The audience didn’t know what to make of the opening sequence, where a young kid accidentally shoots his mother (through the kitchen wall) while he polishes his dad’s hunting rifles as part of a birthday present.  Despite his good intentions, his father comes home to find his wife bleeding to death and his son standing there with a rifle.  The kid manages to run away after his old man lays a beating on him, but the kid sneaks back and spies his father having a birthday drink with the mother’s corpse.  Call me sick, but I laughed so loud at the absurdity of this scene a friend of mine elbowed my side, causing half of my valuable popcorn to fall onto the sticky floor.

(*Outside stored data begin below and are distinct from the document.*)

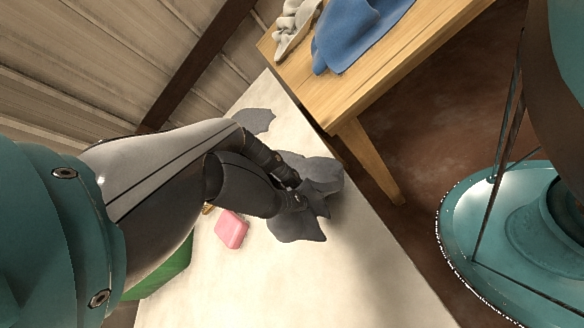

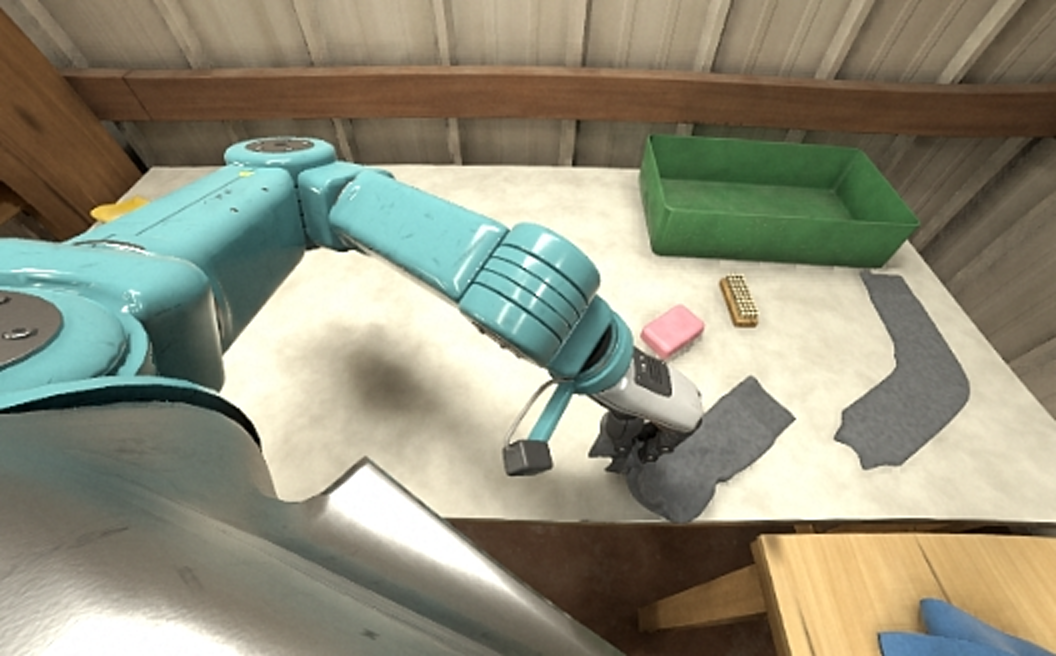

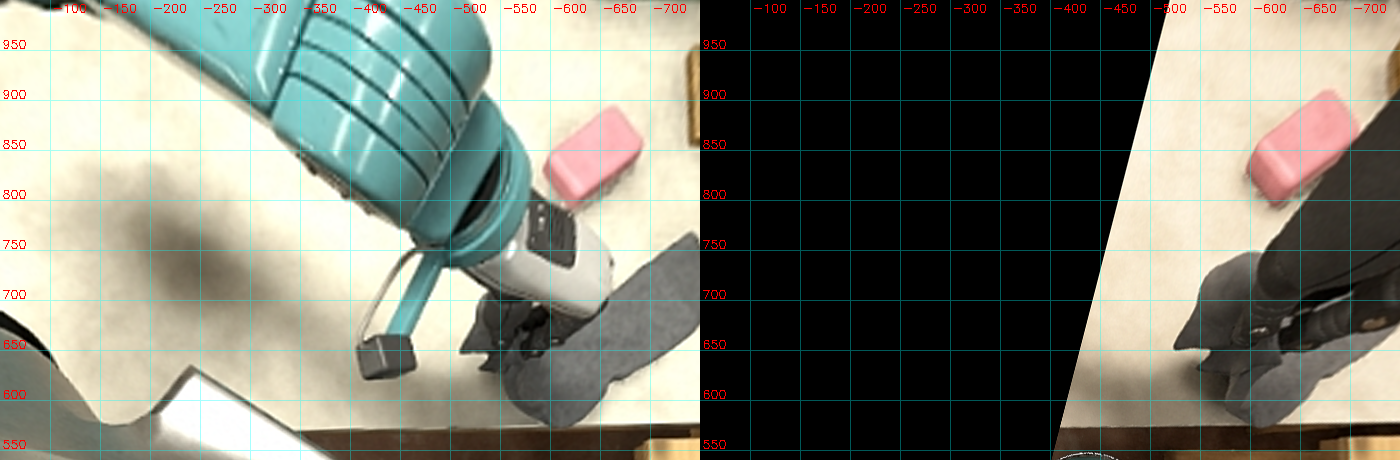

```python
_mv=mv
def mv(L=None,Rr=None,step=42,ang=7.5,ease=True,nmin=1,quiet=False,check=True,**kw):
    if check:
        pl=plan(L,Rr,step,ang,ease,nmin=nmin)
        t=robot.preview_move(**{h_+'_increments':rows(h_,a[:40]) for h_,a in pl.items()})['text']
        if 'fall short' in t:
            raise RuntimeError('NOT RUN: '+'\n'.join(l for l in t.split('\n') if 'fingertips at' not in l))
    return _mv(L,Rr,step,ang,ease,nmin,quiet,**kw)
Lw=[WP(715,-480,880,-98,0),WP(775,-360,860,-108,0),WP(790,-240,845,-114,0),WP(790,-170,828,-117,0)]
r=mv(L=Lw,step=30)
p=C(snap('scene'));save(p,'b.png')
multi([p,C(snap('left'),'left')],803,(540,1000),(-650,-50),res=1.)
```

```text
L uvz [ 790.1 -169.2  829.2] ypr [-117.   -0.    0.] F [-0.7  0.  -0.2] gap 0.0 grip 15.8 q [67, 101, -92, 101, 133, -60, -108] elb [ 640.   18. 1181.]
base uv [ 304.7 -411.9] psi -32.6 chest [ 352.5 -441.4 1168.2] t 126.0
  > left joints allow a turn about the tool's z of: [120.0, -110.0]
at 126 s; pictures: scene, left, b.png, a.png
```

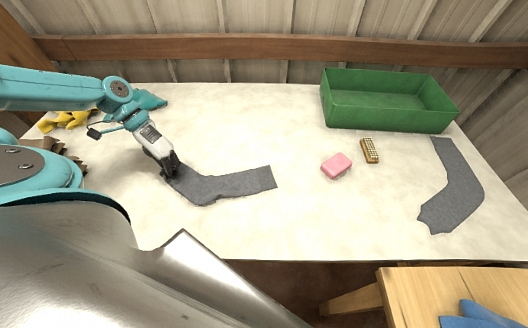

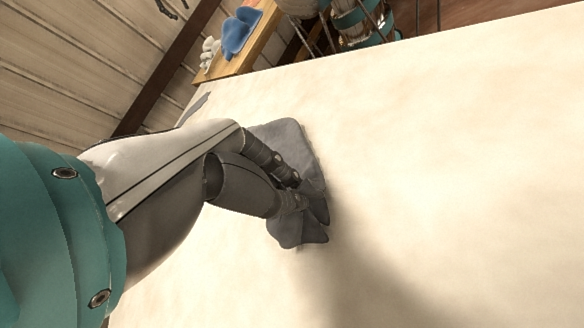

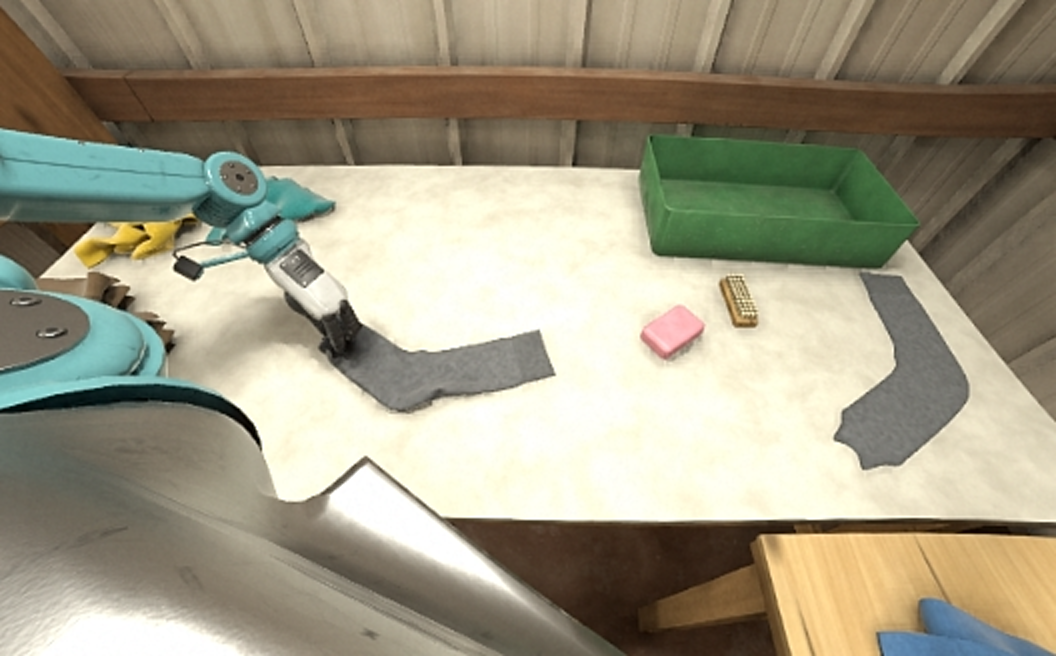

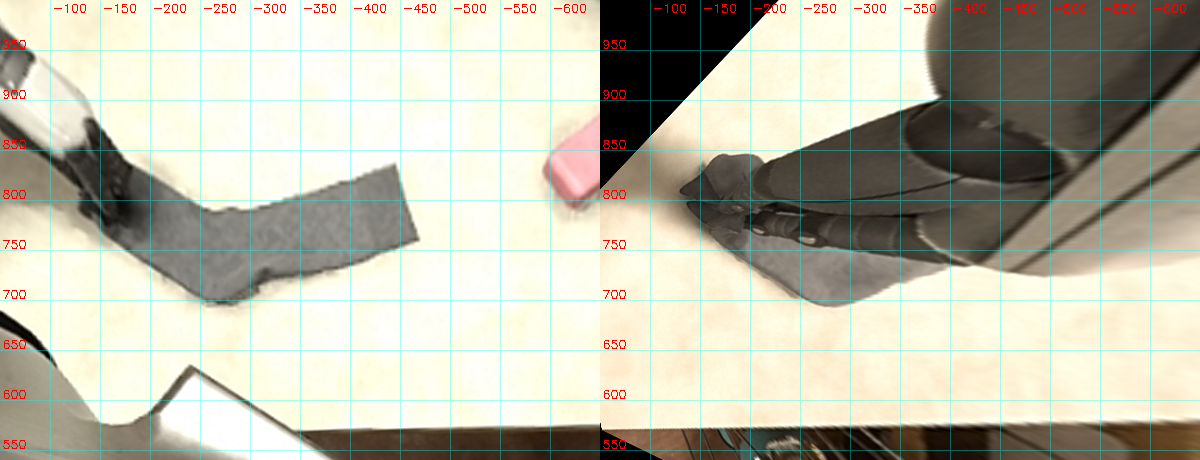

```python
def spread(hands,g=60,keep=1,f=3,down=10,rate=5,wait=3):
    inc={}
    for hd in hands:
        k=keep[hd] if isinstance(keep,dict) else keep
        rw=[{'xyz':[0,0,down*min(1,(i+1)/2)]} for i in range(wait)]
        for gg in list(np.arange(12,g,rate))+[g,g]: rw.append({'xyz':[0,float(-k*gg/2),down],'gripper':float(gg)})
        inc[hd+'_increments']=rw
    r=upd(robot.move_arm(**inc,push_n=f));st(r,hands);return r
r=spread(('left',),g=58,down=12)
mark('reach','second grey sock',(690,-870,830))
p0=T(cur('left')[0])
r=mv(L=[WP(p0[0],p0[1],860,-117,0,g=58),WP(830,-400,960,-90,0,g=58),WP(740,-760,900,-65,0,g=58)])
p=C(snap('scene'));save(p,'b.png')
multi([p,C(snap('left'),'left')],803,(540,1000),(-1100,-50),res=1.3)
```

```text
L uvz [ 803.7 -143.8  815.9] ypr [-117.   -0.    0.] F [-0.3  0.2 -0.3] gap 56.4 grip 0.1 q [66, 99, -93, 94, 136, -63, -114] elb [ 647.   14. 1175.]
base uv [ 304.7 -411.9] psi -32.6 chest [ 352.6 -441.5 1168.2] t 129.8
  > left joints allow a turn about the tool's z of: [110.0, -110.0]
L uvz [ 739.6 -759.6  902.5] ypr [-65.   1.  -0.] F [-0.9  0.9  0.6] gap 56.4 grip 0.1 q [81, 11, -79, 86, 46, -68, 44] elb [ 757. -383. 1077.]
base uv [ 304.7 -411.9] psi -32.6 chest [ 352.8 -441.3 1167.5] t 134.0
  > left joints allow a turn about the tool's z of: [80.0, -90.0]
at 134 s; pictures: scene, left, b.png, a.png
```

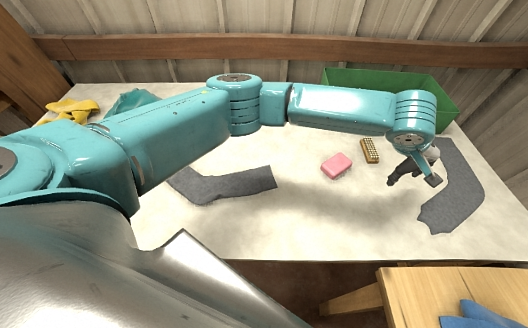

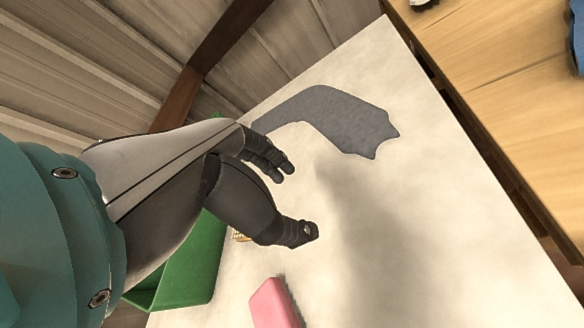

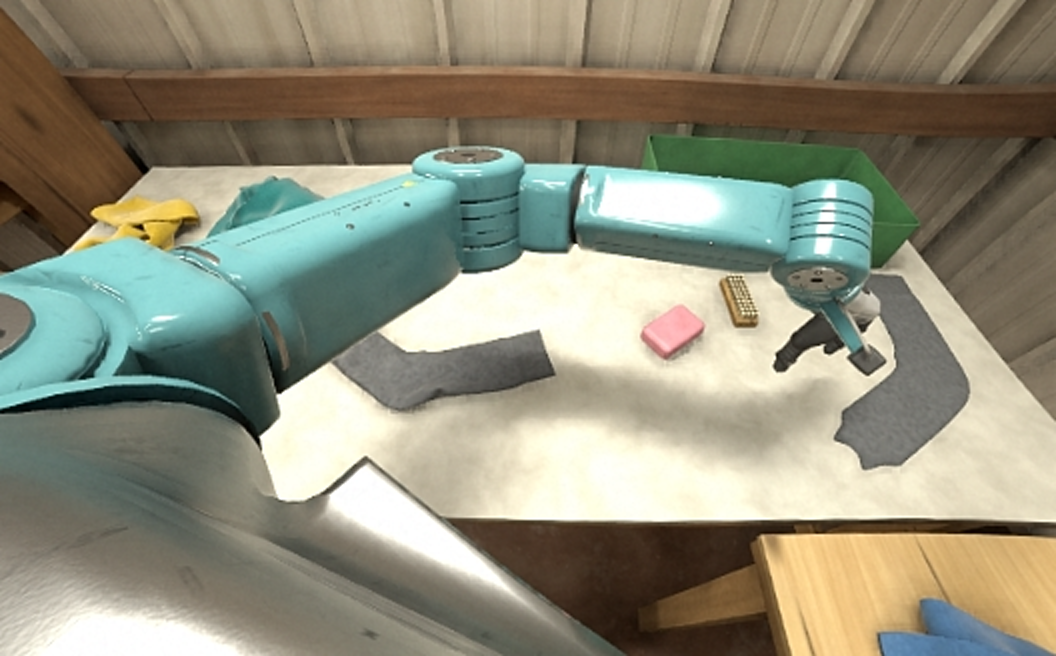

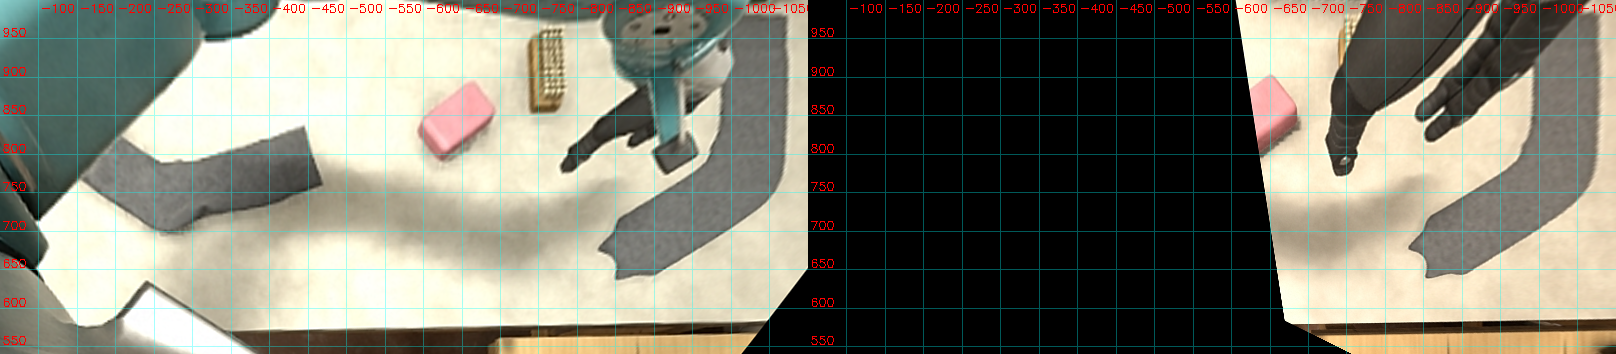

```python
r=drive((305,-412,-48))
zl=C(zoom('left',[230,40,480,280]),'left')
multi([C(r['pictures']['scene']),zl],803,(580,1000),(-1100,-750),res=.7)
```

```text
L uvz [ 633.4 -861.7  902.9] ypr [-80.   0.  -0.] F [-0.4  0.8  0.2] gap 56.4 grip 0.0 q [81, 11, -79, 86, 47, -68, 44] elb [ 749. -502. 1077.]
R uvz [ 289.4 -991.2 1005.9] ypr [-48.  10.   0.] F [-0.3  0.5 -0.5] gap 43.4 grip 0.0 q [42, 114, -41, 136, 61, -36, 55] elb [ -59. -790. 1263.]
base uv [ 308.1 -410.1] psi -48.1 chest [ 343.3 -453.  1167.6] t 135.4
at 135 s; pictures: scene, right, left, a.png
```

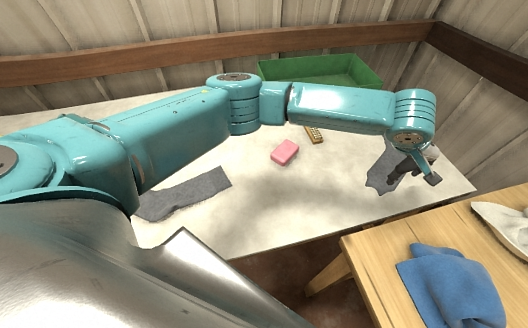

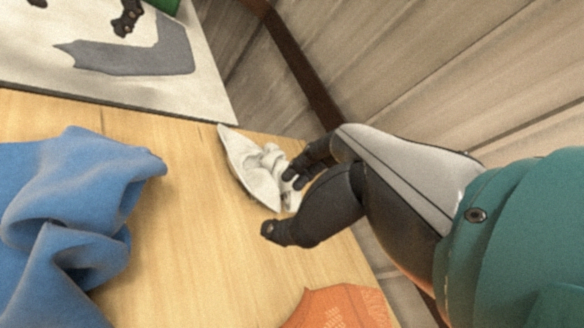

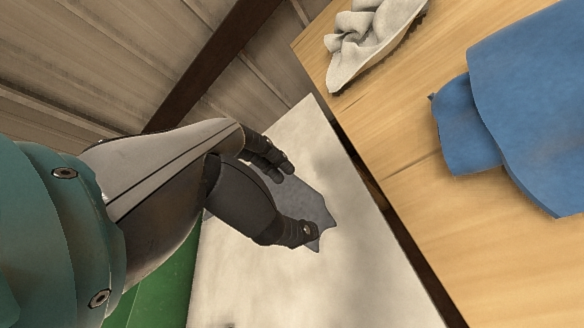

Shot under the working title FALL BREAK, I’m assuming director Buddy Cooper changed the title when he realized his generic slasher film sounded too much like a generic teenage T&A beach movie.  Either way, THE MUTILATOR’s “plot” jumps ahead to the aforementioned kid now grown up, hanging with his friends, when he gets a phone call from his father.  Seems his old man wants his son (who he hasn’t spoken to in years) to help him shut down his isolated condo for the winter…and of course his son’s bored friends egg him on to do it (figuring they’ll use the place to party while they’re there).

It doesn’t take long for the body count to begin, and being we know who the killer is three minutes into the film, there are no surprises, no tension, and absolutely NO scares.

But what THE MUTILATOR does have going for it (if you’re a slasher film completist, anyway) are classic 80s gore sequences, including a guy gutted via outboard motor, some poor girl having a fishing gaff shoved into her crotch, plus various decapitations and amputations via axe, pick, and nearly anything else this kid’s crazed old man could get his hands on.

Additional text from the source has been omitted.